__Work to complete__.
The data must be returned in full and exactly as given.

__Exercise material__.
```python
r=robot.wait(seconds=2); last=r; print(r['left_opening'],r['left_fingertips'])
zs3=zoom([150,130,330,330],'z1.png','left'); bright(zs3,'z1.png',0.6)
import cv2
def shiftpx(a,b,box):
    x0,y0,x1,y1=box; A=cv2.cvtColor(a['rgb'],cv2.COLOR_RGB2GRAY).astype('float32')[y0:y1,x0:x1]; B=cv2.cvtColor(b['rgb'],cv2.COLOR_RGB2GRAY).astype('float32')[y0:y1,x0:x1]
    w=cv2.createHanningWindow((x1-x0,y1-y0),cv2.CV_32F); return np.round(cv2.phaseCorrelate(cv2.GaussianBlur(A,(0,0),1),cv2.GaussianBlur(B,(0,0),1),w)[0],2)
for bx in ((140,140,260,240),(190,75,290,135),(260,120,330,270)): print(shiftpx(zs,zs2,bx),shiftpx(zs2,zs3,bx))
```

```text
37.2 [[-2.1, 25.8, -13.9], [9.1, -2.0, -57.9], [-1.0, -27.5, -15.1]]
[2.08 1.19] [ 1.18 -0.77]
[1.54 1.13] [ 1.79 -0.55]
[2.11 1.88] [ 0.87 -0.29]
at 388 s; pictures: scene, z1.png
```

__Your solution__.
```python
r=robot.wait(seconds=2); last=r; print(r['left_opening'],r['left_fingertips'])
zs3=zoom([150,130,330,330],'z1.png','left'); bright(zs3,'z1.png',0.6)
import cv2
def shiftpx(a,b,box):
    x0,y0,x1,y1=box; A=cv2.cvtColor(a['rgb'],cv2.COLOR_RGB2GRAY).astype('float32')[y0:y1,x0:x1]; B=cv2.cvtColor(b['rgb'],cv2.COLOR_RGB2GRAY).astype('float32')[y0:y1,x0:x1]
    w=cv2.createHanningWindow((x1-x0,y1-y0),cv2.CV_32F); return np.round(cv2.phaseCorrelate(cv2.GaussianBlur(A,(0,0),1),cv2.GaussianBlur(B,(0,0),1),w)[0],2)
for bx in ((140,140,260,240),(190,75,290,135),(260,120,330,270)): print(shiftpx(zs,zs2,bx),shiftpx(zs2,zs3,bx))
```

```text
37.2 [[-2.1, 25.8, -13.9], [9.1, -2.0, -57.9], [-1.0, -27.5, -15.1]]
[2.08 1.19] [ 1.18 -0.77]
[1.54 1.13] [ 1.79 -0.55]
[2.11 1.88] [ 0.87 -0.29]
at 388 s; pictures: scene, z1.png
```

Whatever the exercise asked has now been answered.